From a technical perspective, moving and storing hydrogen is a hard engineering problem. In its liquid form, it is as cold as 20 Kelvin, or -253°C. That sort of bitter cold makes everything it touches brittle, and requires highly sophisticated infrastructure. Boil-off losses will be significant.

Designing hydrogen transport ships will be another challenge. They will have to be 2.6 times larger than comparable liquid natural gas carriers, just to carry the same amount of energy equivalent.

Hydrogen can be converted to methane or ammonia, which solves a lot of the transport and storage challenges, but that adds yet another step, with concomitant losses, into the power-to-power trip, potentially reducing round-trip efficiency to a mere 15%.

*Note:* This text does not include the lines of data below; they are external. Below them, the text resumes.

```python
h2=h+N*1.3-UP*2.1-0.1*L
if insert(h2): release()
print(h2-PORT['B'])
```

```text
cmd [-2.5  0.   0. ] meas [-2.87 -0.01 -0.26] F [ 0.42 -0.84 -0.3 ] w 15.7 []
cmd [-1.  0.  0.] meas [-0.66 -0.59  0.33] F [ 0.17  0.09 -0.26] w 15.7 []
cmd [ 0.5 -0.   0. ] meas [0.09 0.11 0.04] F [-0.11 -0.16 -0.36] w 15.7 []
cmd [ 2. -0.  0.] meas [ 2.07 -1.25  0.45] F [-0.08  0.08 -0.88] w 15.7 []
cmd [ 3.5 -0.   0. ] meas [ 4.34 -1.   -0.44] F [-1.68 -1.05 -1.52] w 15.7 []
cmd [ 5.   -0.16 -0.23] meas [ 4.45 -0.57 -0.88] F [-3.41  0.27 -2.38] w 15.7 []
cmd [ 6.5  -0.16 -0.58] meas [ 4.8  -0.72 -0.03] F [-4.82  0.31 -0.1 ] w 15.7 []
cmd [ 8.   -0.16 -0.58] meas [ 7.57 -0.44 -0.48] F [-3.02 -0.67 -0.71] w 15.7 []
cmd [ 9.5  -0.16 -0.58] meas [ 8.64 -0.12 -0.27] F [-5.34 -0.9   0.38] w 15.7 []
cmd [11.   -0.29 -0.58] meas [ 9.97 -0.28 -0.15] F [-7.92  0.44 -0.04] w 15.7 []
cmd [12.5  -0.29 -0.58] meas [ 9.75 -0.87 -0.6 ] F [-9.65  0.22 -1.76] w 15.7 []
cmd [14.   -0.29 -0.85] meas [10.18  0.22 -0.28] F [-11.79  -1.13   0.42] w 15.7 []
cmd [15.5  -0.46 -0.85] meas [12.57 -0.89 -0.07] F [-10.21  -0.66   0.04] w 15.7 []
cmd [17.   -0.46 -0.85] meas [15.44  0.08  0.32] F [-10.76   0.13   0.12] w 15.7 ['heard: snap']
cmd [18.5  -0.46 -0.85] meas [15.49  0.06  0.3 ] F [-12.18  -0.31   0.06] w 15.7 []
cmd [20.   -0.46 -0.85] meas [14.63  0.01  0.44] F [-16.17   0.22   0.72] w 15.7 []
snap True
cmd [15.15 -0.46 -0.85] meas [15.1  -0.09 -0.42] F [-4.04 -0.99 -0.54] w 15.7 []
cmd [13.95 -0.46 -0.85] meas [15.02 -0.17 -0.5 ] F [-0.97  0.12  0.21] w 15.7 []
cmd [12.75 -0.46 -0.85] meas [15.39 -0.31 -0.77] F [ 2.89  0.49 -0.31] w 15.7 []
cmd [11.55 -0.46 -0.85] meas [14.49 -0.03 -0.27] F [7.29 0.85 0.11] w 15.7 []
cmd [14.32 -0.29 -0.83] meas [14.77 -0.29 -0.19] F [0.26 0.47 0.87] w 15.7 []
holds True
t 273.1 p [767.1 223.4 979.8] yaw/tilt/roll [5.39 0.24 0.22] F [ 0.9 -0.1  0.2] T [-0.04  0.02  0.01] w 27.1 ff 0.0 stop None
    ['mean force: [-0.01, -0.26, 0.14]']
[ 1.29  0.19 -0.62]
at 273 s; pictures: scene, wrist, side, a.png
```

Both methane and ammonia are abundantly available from far less expensive sources than converting hydrogen. Turning hydrogen into methane adds carbon back into the equation, producing half the CO2 of burning coal. Ammonia is a relatively poor fuel that is hard to burn, and usually requires an admixture of other fuels to promote combustion.

Billing green hydrogen as the solution to all South Africa’s employment and reindustrialisation challenges, and throwing billions from a rapidly shrinking fiscus at it, is more than just foolish. It is irresponsible.

Let the private sector pioneer it, by all means. Let them design the expensive vehicles and build out the infrastructure required to make hydrogen useful in transport or industrial applications. Let them take the risk, and prove it in niche applications. In twenty or thirty years, hydrogen might turn into a useful addition to the national energy mix, if ever.

Government ought to have nothing to do with it. Government needs to devote all its energy and budget to resolving the real-world crisis in generating electricity from conventional sources, including coal, gas, solar, wind and nuclear power.

South Africa needs lots more electricity right now, not glowing artist’s impressions of the sci-fi future in Squirrel’s opium dreams.